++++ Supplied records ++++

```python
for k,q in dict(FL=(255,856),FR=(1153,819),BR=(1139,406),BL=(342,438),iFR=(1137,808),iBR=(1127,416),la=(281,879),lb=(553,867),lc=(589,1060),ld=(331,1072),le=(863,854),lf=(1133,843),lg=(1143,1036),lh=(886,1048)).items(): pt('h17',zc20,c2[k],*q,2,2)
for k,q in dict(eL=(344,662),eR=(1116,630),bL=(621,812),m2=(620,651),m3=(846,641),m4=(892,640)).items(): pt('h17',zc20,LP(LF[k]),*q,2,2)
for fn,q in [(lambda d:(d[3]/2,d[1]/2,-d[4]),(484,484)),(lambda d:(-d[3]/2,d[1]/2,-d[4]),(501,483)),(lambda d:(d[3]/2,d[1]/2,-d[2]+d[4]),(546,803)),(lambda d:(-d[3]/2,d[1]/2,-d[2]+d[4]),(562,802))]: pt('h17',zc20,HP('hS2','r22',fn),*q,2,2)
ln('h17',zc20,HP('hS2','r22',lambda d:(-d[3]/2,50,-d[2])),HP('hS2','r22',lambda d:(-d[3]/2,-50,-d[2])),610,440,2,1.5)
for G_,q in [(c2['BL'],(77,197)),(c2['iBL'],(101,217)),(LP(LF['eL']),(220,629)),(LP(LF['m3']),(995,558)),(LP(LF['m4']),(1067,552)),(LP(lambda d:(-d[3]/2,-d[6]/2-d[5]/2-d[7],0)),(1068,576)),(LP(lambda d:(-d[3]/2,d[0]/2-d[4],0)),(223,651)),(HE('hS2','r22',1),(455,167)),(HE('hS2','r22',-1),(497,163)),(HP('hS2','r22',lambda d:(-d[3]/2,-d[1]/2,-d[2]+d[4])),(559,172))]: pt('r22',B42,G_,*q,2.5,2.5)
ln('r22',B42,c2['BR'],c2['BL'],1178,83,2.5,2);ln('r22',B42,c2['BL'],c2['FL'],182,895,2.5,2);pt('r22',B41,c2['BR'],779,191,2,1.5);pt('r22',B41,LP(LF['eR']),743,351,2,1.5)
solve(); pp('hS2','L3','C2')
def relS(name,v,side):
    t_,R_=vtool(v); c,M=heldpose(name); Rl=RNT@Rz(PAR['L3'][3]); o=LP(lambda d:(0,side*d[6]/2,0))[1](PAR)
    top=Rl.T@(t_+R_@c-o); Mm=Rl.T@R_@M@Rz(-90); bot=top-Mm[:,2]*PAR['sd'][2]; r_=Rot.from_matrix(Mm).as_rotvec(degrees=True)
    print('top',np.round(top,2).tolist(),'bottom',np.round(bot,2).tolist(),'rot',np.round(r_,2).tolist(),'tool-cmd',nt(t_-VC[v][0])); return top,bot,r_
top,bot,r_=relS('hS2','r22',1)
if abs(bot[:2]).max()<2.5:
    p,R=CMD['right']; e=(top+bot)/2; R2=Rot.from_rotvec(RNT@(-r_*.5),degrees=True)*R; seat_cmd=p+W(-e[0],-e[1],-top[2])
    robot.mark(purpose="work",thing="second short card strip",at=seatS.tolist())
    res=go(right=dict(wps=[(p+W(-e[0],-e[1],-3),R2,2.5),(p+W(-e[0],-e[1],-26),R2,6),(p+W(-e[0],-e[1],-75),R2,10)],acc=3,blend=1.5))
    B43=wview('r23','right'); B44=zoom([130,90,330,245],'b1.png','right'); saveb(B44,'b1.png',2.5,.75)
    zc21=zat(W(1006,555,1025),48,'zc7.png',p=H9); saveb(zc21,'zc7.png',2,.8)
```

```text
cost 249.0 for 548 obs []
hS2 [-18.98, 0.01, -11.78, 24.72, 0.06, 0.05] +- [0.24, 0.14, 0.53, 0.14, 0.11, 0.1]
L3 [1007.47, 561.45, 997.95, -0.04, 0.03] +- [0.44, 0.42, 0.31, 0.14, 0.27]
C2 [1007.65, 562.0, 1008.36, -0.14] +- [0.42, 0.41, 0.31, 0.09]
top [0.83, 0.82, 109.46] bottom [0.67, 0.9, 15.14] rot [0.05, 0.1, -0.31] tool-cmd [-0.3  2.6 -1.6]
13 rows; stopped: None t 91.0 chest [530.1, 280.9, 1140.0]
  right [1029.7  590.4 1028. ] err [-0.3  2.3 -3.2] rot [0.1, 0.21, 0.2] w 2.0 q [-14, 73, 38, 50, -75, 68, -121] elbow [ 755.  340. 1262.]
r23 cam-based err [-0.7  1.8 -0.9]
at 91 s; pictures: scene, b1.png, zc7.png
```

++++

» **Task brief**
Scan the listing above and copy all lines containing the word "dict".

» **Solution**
for k,q in dict(FL=(255,856),FR=(1153,819),BR=(1139,406),BL=(342,438),iFR=(1137,808),iBR=(1127,416),la=(281,879),lb=(553,867),lc=(589,1060),ld=(331,1072),le=(863,854),lf=(1133,843),lg=(1143,1036),lh=(886,1048)).items(): pt('h17',zc20,c2[k],*q,2,2)
for k,q in dict(eL=(344,662),eR=(1116,630),bL=(621,812),m2=(620,651),m3=(846,641),m4=(892,640)).items(): pt('h17',zc20,LP(LF[k]),*q,2,2)
    res=go(right=dict(wps=[(p+W(-e[0],-e[1],-3),R2,2.5),(p+W(-e[0],-e[1],-26),R2,6),(p+W(-e[0],-e[1],-75),R2,10)],acc=3,blend=1.5))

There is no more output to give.